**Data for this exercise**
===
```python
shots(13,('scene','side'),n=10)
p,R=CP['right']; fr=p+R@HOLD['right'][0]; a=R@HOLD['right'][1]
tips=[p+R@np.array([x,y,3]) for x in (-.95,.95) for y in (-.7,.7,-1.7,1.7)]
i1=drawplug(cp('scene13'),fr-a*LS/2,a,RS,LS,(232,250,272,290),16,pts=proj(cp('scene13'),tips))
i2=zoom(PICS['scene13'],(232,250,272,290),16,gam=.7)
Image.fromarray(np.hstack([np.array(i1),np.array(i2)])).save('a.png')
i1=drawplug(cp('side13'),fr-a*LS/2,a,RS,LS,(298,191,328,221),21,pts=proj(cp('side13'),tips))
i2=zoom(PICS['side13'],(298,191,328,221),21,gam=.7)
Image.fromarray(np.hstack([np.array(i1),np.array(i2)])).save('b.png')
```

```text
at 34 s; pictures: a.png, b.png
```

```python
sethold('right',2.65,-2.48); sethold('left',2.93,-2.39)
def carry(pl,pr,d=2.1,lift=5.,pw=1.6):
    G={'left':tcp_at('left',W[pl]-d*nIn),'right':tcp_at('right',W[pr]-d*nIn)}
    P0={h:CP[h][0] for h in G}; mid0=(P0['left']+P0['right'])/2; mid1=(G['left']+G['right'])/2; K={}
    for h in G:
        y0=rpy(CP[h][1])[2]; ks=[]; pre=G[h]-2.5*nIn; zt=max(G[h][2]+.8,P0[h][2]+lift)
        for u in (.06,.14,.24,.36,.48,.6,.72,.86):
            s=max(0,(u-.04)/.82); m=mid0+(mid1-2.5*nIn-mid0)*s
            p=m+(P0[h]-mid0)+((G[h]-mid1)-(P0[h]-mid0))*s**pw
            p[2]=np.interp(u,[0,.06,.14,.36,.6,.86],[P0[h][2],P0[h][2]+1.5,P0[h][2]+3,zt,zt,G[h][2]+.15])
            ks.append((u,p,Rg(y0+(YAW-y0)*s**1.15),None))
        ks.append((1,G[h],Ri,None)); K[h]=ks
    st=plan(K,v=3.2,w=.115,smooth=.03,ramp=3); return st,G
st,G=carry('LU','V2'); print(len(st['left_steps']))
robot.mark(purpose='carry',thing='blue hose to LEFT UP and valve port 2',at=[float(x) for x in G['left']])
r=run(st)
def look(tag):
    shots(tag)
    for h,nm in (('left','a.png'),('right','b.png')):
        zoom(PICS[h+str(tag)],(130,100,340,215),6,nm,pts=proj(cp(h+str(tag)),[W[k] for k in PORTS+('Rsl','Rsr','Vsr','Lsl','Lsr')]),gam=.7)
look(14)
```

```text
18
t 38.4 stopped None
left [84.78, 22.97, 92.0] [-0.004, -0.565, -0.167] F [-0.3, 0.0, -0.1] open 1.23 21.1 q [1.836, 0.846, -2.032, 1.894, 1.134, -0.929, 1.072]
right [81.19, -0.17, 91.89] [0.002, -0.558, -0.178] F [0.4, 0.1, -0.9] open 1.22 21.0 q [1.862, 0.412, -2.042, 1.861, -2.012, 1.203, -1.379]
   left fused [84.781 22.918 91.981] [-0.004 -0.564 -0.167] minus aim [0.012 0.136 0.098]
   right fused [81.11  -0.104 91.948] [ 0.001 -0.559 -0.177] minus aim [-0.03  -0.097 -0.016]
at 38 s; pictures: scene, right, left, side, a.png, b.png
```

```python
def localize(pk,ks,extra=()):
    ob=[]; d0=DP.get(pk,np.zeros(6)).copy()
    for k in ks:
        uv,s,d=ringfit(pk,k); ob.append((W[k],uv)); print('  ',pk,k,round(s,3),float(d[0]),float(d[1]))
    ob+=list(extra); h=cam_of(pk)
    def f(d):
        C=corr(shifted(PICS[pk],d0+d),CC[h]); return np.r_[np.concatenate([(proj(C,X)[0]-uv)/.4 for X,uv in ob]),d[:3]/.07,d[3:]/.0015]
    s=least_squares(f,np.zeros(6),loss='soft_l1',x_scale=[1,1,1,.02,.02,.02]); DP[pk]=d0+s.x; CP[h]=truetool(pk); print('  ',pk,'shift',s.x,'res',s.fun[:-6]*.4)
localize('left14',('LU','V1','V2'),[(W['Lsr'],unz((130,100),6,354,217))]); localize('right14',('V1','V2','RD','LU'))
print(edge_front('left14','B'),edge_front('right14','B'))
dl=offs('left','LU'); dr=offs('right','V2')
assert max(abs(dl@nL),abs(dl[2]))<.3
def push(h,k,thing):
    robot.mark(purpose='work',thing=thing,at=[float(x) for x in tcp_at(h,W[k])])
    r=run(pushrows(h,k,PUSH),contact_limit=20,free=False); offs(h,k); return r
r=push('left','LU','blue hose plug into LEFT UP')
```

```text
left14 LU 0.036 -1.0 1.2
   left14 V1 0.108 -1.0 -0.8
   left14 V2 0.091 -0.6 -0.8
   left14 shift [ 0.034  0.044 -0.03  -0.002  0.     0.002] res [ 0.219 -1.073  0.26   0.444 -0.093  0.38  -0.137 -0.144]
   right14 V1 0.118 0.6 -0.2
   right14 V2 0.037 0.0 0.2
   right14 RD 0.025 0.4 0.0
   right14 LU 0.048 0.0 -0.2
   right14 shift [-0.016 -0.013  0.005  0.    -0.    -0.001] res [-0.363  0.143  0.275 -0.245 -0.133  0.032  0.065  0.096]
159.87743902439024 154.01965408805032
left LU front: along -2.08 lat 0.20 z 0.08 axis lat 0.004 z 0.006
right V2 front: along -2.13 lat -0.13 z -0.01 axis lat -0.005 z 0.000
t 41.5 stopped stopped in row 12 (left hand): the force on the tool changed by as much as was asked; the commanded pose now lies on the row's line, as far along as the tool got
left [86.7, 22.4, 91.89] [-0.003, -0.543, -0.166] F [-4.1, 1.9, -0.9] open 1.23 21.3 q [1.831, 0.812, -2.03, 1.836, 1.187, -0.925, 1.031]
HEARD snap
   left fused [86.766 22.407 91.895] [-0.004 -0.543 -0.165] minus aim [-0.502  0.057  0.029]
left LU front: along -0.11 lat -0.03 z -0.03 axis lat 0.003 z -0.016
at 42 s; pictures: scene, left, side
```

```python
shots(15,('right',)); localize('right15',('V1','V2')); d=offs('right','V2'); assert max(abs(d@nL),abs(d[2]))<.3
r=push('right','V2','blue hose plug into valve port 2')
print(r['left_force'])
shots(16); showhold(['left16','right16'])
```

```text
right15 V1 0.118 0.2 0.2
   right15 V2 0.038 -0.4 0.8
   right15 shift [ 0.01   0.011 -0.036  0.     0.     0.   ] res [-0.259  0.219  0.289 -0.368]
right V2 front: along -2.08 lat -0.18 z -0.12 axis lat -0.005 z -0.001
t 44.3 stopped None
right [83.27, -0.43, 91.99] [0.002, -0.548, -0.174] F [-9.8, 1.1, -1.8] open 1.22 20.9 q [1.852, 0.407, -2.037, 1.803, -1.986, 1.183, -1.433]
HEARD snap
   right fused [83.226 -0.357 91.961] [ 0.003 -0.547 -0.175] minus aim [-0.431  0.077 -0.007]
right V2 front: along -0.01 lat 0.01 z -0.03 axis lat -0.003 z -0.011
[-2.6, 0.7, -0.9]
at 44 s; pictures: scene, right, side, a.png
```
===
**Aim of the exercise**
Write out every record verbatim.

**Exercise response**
```python
shots(13,('scene','side'),n=10)
p,R=CP['right']; fr=p+R@HOLD['right'][0]; a=R@HOLD['right'][1]
tips=[p+R@np.array([x,y,3]) for x in (-.95,.95) for y in (-.7,.7,-1.7,1.7)]
i1=drawplug(cp('scene13'),fr-a*LS/2,a,RS,LS,(232,250,272,290),16,pts=proj(cp('scene13'),tips))
i2=zoom(PICS['scene13'],(232,250,272,290),16,gam=.7)
Image.fromarray(np.hstack([np.array(i1),np.array(i2)])).save('a.png')
i1=drawplug(cp('side13'),fr-a*LS/2,a,RS,LS,(298,191,328,221),21,pts=proj(cp('side13'),tips))
i2=zoom(PICS['side13'],(298,191,328,221),21,gam=.7)
Image.fromarray(np.hstack([np.array(i1),np.array(i2)])).save('b.png')
```

```text
at 34 s; pictures: a.png, b.png
```

```python
sethold('right',2.65,-2.48); sethold('left',2.93,-2.39)
def carry(pl,pr,d=2.1,lift=5.,pw=1.6):
    G={'left':tcp_at('left',W[pl]-d*nIn),'right':tcp_at('right',W[pr]-d*nIn)}
    P0={h:CP[h][0] for h in G}; mid0=(P0['left']+P0['right'])/2; mid1=(G['left']+G['right'])/2; K={}
    for h in G:
        y0=rpy(CP[h][1])[2]; ks=[]; pre=G[h]-2.5*nIn; zt=max(G[h][2]+.8,P0[h][2]+lift)
        for u in (.06,.14,.24,.36,.48,.6,.72,.86):
            s=max(0,(u-.04)/.82); m=mid0+(mid1-2.5*nIn-mid0)*s
            p=m+(P0[h]-mid0)+((G[h]-mid1)-(P0[h]-mid0))*s**pw
            p[2]=np.interp(u,[0,.06,.14,.36,.6,.86],[P0[h][2],P0[h][2]+1.5,P0[h][2]+3,zt,zt,G[h][2]+.15])
            ks.append((u,p,Rg(y0+(YAW-y0)*s**1.15),None))
        ks.append((1,G[h],Ri,None)); K[h]=ks
    st=plan(K,v=3.2,w=.115,smooth=.03,ramp=3); return st,G
st,G=carry('LU','V2'); print(len(st['left_steps']))
robot.mark(purpose='carry',thing='blue hose to LEFT UP and valve port 2',at=[float(x) for x in G['left']])
r=run(st)
def look(tag):
    shots(tag)
    for h,nm in (('left','a.png'),('right','b.png')):
        zoom(PICS[h+str(tag)],(130,100,340,215),6,nm,pts=proj(cp(h+str(tag)),[W[k] for k in PORTS+('Rsl','Rsr','Vsr','Lsl','Lsr')]),gam=.7)
look(14)
```

```text
18
t 38.4 stopped None
left [84.78, 22.97, 92.0] [-0.004, -0.565, -0.167] F [-0.3, 0.0, -0.1] open 1.23 21.1 q [1.836, 0.846, -2.032, 1.894, 1.134, -0.929, 1.072]
right [81.19, -0.17, 91.89] [0.002, -0.558, -0.178] F [0.4, 0.1, -0.9] open 1.22 21.0 q [1.862, 0.412, -2.042, 1.861, -2.012, 1.203, -1.379]
   left fused [84.781 22.918 91.981] [-0.004 -0.564 -0.167] minus aim [0.012 0.136 0.098]
   right fused [81.11  -0.104 91.948] [ 0.001 -0.559 -0.177] minus aim [-0.03  -0.097 -0.016]
at 38 s; pictures: scene, right, left, side, a.png, b.png
```

```python
def localize(pk,ks,extra=()):
    ob=[]; d0=DP.get(pk,np.zeros(6)).copy()
    for k in ks:
        uv,s,d=ringfit(pk,k); ob.append((W[k],uv)); print('  ',pk,k,round(s,3),float(d[0]),float(d[1]))
    ob+=list(extra); h=cam_of(pk)
    def f(d):
        C=corr(shifted(PICS[pk],d0+d),CC[h]); return np.r_[np.concatenate([(proj(C,X)[0]-uv)/.4 for X,uv in ob]),d[:3]/.07,d[3:]/.0015]
    s=least_squares(f,np.zeros(6),loss='soft_l1',x_scale=[1,1,1,.02,.02,.02]); DP[pk]=d0+s.x; CP[h]=truetool(pk); print('  ',pk,'shift',s.x,'res',s.fun[:-6]*.4)
localize('left14',('LU','V1','V2'),[(W['Lsr'],unz((130,100),6,354,217))]); localize('right14',('V1','V2','RD','LU'))
print(edge_front('left14','B'),edge_front('right14','B'))
dl=offs('left','LU'); dr=offs('right','V2')
assert max(abs(dl@nL),abs(dl[2]))<.3
def push(h,k,thing):
    robot.mark(purpose='work',thing=thing,at=[float(x) for x in tcp_at(h,W[k])])
    r=run(pushrows(h,k,PUSH),contact_limit=20,free=False); offs(h,k); return r
r=push('left','LU','blue hose plug into LEFT UP')
```

```text
left14 LU 0.036 -1.0 1.2
   left14 V1 0.108 -1.0 -0.8
   left14 V2 0.091 -0.6 -0.8
   left14 shift [ 0.034  0.044 -0.03  -0.002  0.     0.002] res [ 0.219 -1.073  0.26   0.444 -0.093  0.38  -0.137 -0.144]
   right14 V1 0.118 0.6 -0.2
   right14 V2 0.037 0.0 0.2
   right14 RD 0.025 0.4 0.0
   right14 LU 0.048 0.0 -0.2
   right14 shift [-0.016 -0.013  0.005  0.    -0.    -0.001] res [-0.363  0.143  0.275 -0.245 -0.133  0.032  0.065  0.096]
159.87743902439024 154.01965408805032
left LU front: along -2.08 lat 0.20 z 0.08 axis lat 0.004 z 0.006
right V2 front: along -2.13 lat -0.13 z -0.01 axis lat -0.005 z 0.000
t 41.5 stopped stopped in row 12 (left hand): the force on the tool changed by as much as was asked; the commanded pose now lies on the row's line, as far along as the tool got
left [86.7, 22.4, 91.89] [-0.003, -0.543, -0.166] F [-4.1, 1.9, -0.9] open 1.23 21.3 q [1.831, 0.812, -2.03, 1.836, 1.187, -0.925, 1.031]
HEARD snap
   left fused [86.766 22.407 91.895] [-0.004 -0.543 -0.165] minus aim [-0.502  0.057  0.029]
left LU front: along -0.11 lat -0.03 z -0.03 axis lat 0.003 z -0.016
at 42 s; pictures: scene, left, side
```

```python
shots(15,('right',)); localize('right15',('V1','V2')); d=offs('right','V2'); assert max(abs(d@nL),abs(d[2]))<.3
r=push('right','V2','blue hose plug into valve port 2')
print(r['left_force'])
shots(16); showhold(['left16','right16'])
```

```text
right15 V1 0.118 0.2 0.2
   right15 V2 0.038 -0.4 0.8
   right15 shift [ 0.01   0.011 -0.036  0.     0.     0.   ] res [-0.259  0.219  0.289 -0.368]
right V2 front: along -2.08 lat -0.18 z -0.12 axis lat -0.005 z -0.001
t 44.3 stopped None
right [83.27, -0.43, 91.99] [0.002, -0.548, -0.174] F [-9.8, 1.1, -1.8] open 1.22 20.9 q [1.852, 0.407, -2.037, 1.803, -1.986, 1.183, -1.433]
HEARD snap
   right fused [83.226 -0.357 91.961] [ 0.003 -0.547 -0.175] minus aim [-0.431  0.077 -0.007]
right V2 front: along -0.01 lat 0.01 z -0.03 axis lat -0.003 z -0.011
[-2.6, 0.7, -0.9]
at 44 s; pictures: scene, right, side, a.png
```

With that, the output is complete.